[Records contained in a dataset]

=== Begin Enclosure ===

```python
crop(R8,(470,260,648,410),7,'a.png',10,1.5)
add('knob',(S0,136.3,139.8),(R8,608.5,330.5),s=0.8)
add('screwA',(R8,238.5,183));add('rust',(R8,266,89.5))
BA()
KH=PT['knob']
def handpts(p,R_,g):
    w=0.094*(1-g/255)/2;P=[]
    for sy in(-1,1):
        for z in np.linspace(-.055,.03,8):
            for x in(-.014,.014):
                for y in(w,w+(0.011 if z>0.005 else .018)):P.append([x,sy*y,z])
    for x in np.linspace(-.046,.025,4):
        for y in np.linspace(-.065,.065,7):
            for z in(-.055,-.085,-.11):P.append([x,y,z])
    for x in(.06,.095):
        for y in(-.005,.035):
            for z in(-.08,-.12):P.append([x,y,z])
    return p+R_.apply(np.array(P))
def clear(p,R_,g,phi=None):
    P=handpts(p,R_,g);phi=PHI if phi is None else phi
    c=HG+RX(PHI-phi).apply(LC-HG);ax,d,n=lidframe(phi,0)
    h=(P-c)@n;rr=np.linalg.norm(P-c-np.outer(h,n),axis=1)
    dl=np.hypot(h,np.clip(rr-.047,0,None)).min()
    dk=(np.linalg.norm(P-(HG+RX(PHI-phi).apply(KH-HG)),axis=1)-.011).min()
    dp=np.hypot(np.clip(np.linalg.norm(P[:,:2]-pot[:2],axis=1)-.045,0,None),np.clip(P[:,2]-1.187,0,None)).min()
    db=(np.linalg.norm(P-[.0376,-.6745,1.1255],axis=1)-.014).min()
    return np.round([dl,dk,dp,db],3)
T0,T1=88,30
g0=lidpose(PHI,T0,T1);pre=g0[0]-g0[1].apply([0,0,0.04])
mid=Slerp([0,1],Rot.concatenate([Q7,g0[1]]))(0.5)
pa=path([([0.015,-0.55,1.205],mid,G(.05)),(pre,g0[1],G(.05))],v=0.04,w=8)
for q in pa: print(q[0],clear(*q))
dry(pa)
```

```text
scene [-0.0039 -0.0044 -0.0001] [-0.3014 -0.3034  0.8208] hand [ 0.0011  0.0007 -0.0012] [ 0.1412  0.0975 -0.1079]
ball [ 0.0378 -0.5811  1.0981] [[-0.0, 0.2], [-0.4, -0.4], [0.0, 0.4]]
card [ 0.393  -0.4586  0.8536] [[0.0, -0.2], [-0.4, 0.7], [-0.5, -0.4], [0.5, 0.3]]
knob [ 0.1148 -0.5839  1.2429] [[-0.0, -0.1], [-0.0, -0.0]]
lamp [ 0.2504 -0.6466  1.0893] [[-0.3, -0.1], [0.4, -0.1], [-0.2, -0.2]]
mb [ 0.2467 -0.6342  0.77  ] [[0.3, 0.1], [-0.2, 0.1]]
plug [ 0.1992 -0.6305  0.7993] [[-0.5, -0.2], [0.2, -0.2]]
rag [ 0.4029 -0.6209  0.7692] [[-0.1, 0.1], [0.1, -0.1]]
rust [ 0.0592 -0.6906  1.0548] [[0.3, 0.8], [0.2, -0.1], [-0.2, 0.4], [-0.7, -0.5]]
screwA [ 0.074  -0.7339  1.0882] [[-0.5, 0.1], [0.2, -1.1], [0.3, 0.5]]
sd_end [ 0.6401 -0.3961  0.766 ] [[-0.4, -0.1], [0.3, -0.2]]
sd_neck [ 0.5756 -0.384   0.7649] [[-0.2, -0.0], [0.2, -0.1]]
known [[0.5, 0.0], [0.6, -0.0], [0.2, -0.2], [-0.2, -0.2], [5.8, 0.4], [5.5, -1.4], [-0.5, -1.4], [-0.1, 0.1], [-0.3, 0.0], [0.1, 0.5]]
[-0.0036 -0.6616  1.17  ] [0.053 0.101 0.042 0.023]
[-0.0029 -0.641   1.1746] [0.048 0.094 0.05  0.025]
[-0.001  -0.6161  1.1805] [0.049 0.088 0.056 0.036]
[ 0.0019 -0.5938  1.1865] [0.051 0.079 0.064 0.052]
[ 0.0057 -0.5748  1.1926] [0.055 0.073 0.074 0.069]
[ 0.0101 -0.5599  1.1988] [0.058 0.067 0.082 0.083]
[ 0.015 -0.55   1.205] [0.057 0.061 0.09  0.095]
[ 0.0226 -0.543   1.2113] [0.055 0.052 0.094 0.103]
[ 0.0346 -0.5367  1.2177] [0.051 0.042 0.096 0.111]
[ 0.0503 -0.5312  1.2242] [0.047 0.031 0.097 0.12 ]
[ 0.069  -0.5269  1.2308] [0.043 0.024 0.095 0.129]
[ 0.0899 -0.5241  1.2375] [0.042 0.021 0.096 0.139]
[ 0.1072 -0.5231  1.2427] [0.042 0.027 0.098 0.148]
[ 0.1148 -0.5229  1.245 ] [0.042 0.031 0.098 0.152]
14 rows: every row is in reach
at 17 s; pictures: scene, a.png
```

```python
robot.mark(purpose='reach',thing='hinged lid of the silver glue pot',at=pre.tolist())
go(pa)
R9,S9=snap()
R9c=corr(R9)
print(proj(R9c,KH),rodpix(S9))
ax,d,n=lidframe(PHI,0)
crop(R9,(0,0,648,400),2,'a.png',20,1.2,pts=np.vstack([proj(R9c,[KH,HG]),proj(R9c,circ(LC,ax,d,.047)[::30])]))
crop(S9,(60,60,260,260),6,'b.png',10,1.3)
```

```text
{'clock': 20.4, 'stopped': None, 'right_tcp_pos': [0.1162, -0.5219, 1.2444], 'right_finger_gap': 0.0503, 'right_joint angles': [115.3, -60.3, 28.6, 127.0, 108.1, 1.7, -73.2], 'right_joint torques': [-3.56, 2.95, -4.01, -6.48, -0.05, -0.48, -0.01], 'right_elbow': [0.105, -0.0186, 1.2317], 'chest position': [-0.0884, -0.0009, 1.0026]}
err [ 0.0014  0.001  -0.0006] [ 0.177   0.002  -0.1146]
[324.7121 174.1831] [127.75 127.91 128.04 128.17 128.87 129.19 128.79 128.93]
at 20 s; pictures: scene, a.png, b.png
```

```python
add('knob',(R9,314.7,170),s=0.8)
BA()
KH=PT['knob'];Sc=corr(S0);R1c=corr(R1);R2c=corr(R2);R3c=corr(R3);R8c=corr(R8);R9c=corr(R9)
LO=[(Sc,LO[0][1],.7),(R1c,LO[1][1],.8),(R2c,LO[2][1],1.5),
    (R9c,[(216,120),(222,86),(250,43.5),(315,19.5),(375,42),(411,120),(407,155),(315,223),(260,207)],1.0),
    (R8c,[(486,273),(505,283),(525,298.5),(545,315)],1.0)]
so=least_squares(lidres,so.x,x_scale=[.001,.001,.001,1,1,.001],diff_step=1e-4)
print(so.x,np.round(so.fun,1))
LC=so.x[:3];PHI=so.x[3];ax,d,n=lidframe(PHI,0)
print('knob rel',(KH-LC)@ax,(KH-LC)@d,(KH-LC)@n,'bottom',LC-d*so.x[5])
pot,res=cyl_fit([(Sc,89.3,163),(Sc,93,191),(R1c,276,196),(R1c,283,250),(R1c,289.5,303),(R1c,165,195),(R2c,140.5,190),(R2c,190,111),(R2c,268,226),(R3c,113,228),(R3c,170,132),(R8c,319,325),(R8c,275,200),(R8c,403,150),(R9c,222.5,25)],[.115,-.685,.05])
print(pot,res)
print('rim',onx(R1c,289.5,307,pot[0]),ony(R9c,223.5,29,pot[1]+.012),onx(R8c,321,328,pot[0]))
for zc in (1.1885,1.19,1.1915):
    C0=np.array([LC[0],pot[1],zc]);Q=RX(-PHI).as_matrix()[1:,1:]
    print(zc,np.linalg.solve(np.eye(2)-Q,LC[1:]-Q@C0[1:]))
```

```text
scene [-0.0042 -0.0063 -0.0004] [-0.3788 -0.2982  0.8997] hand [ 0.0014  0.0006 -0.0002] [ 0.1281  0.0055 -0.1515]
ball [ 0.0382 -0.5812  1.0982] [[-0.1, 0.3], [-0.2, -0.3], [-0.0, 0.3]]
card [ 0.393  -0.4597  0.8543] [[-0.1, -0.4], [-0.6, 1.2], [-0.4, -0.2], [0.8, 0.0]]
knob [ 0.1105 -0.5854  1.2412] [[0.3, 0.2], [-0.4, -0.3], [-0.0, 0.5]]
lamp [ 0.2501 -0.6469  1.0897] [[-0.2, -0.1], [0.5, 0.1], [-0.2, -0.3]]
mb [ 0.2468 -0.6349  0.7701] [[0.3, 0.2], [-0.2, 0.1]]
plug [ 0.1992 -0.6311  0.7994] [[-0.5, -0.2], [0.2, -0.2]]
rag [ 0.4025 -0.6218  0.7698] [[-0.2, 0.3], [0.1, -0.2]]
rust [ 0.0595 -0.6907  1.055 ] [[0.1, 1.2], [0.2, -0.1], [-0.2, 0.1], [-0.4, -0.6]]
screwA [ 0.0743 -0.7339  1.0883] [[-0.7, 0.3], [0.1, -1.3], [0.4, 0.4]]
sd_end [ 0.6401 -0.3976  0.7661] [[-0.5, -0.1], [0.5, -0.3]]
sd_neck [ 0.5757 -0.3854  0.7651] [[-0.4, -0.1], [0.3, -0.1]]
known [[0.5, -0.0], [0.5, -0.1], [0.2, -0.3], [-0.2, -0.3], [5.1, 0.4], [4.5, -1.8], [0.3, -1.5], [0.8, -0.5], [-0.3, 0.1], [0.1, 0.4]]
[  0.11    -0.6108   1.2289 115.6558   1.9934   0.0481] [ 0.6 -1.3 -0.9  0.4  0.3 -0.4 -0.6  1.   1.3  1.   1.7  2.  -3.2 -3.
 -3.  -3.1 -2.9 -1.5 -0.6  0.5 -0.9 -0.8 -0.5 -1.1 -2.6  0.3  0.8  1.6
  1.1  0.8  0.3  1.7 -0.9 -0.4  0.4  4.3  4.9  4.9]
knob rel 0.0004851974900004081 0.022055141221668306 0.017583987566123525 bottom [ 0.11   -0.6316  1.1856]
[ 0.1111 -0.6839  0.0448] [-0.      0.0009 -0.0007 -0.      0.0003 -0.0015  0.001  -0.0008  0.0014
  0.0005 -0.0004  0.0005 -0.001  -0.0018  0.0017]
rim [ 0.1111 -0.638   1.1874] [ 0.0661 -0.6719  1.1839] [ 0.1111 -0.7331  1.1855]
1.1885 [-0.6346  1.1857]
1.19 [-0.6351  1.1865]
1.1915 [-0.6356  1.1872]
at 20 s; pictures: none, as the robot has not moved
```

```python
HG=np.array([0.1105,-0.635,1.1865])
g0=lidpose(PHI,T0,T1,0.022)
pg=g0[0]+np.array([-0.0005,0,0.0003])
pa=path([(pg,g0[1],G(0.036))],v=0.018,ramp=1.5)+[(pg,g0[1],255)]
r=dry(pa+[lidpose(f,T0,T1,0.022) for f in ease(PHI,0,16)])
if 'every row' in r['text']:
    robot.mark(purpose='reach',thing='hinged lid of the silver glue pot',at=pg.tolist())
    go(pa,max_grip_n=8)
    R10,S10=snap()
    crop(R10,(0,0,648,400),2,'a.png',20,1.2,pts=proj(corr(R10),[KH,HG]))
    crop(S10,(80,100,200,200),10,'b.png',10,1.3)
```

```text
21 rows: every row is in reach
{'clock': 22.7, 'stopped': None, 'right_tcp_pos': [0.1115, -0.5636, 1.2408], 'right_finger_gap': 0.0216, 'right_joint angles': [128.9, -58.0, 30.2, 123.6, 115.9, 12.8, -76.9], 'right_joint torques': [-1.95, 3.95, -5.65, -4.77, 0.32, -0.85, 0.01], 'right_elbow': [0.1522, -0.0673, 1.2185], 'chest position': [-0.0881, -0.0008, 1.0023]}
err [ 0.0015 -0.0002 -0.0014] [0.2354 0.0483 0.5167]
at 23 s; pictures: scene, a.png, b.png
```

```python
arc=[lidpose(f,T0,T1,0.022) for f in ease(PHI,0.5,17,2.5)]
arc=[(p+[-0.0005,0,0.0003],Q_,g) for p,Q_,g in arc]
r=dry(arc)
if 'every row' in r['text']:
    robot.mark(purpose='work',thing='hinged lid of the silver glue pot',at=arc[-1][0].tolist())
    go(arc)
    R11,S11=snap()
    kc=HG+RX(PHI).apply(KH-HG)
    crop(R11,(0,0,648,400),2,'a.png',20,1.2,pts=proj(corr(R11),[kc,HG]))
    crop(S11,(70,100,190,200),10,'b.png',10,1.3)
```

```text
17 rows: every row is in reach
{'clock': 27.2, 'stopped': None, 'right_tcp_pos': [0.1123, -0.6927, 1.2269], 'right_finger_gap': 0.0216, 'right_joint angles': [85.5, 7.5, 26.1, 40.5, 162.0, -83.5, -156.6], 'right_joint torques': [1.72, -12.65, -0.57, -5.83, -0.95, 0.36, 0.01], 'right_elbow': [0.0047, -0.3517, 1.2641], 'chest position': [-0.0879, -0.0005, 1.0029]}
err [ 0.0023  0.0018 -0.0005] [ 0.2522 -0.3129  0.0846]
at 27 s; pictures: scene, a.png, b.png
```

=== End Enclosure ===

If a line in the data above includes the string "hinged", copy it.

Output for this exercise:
robot.mark(purpose='reach',thing='hinged lid of the silver glue pot',at=pre.tolist())
    robot.mark(purpose='reach',thing='hinged lid of the silver glue pot',at=pg.tolist())
    robot.mark(purpose='work',thing='hinged lid of the silver glue pot',at=arc[-1][0].tolist())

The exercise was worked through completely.